As demands for safety and mobility have grown and technological possibilities have multiplied, interest in automation has grown. Seeking to accelerate the development and introduction of fully automated vehicles and highways, the United States Congress authorized more than $650 million over six years for intelligent transport systems (ITS) and demonstration projects in the 1991 Intermodal Surface Transportation Efficiency Act (ISTEA). Congress legislated in ISTEA that “the Secretary of Transportation shall develop an automated highway and vehicle prototype from which future fully automated intelligent vehicle-highway systems can be developed. Such development shall include research in human factors to ensure the success of the man-machine relationship. The goal of this program is to have the first fully automated highway roadway or an automated test track in operation by 1997. This system shall accommodate installation of equipment in new and existing motor vehicles." [ISTEA 1991, part B, Section 6054(b)].

Full automation commonly defined as requiring no control or very limited control by the driver; such automation would be accomplished through a combination of sensor, computer, and communications systems in vehicles and along the roadway. Fully automated driving would, in theory, allow closer vehicle spacing and higher speeds, which could enhance traffic capacity in places where additional road building is physically impossible, politically unacceptable, or prohibitively expensive. Automated controls also might enhance road safety by reducing the opportunity for driver error, which causes a large share of motor vehicle crashes. Other potential benefits include improved air quality (as a result of more-efficient traffic flows), increased fuel economy, and spin-off technologies generated during research and development related to automated highway systems.[8]

Automated manufacturing

Automated manufacturing refers to the application of automation to produce things in the factory way. Most of the advantages of the automation technology has its influence in the manufacture processes.
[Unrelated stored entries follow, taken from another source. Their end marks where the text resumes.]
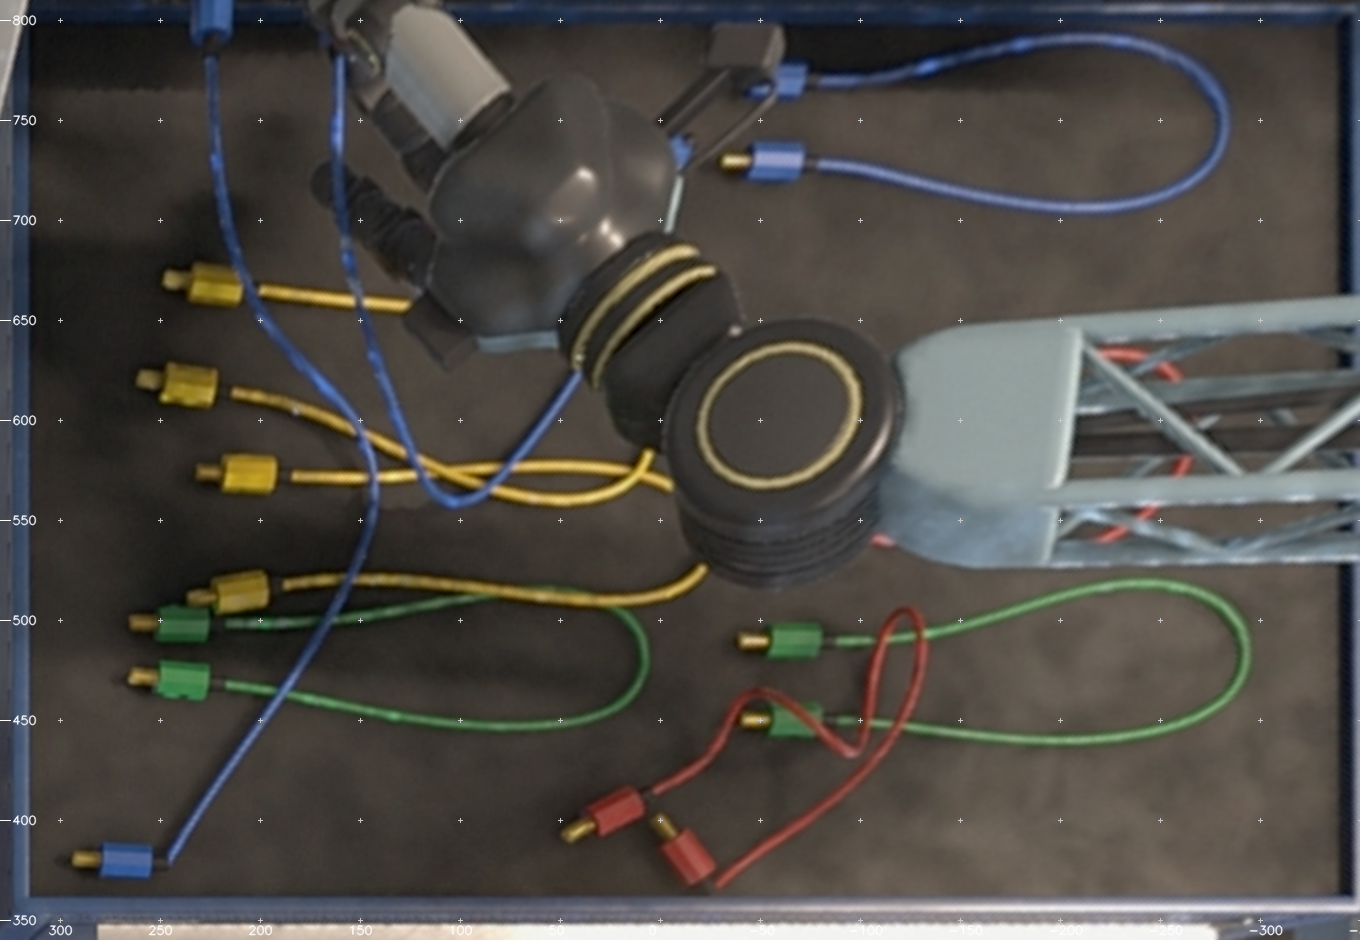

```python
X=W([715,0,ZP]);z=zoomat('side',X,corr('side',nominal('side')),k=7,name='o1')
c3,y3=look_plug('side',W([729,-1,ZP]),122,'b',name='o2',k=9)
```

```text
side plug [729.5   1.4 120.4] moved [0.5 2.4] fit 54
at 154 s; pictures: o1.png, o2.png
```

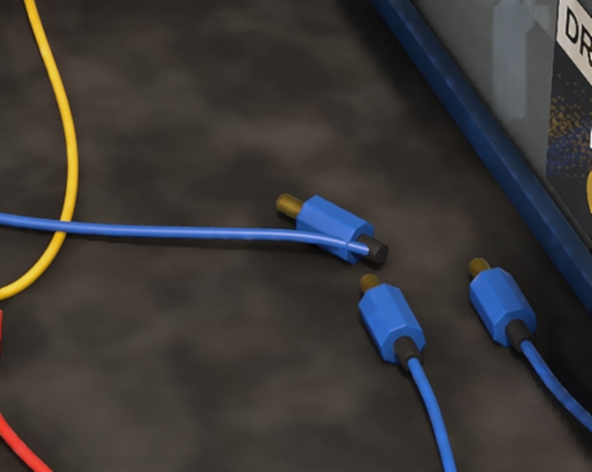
The main advantages of automated manufacturing are higher consistency and quality, reduced lead times, simplified production, reduced handling, improved work flow, and increased worker morale when a good implementation of the automation is made.

Home automation

Home automation (also called domotics) designates an emerging practice of increased automation of household appliances and features in residential dwellings, particularly through electronic means that allow for things impracticable, overly expensive or simply not possible in recent past decades.

Industrial automation

Industrial automation deals with the optimization of energy-efficient drive systems by precise measurement and control technologies. Nowadays energy efficiency in industrial processes are becoming more and more relevant. Semiconductor companies like Infineon Technologies are offering 8-bit microcontroller applications for example found in motor controls, general purpose pumps, fans, and ebikes to reduce energy consumption and thus increase efficiency. One of Infineon`s 8-bit product line found in industrial automation is the XC800 family.

Agriculture: Now that we’re moving towards automated orange-sorting[1] and autonomous tractors[2], the next step in automated agriculture is robotic strawberry pickers[3].

Agent-assisted Automation

Agent-assisted Automation refers to automation used by call center agents to handle customer inquiries. There are two basic types: desktop automation and automated voice solutions. Desktop automation refers to software programming that makes it easier for the call center agent to work across multiple desktop tools. The automation would take the information entered into one tool and populate it across the others so it did not have to be entered more than once, for example. Automated voice solutions allow the agents to remain on the line while disclosures and other important information is provided to customers in the form of pre-recorded audio files. Specialized applications of these automated voice solutions enable the agents to process credit cards without ever seeing or hearing the credit card numbers or CVV codes[9]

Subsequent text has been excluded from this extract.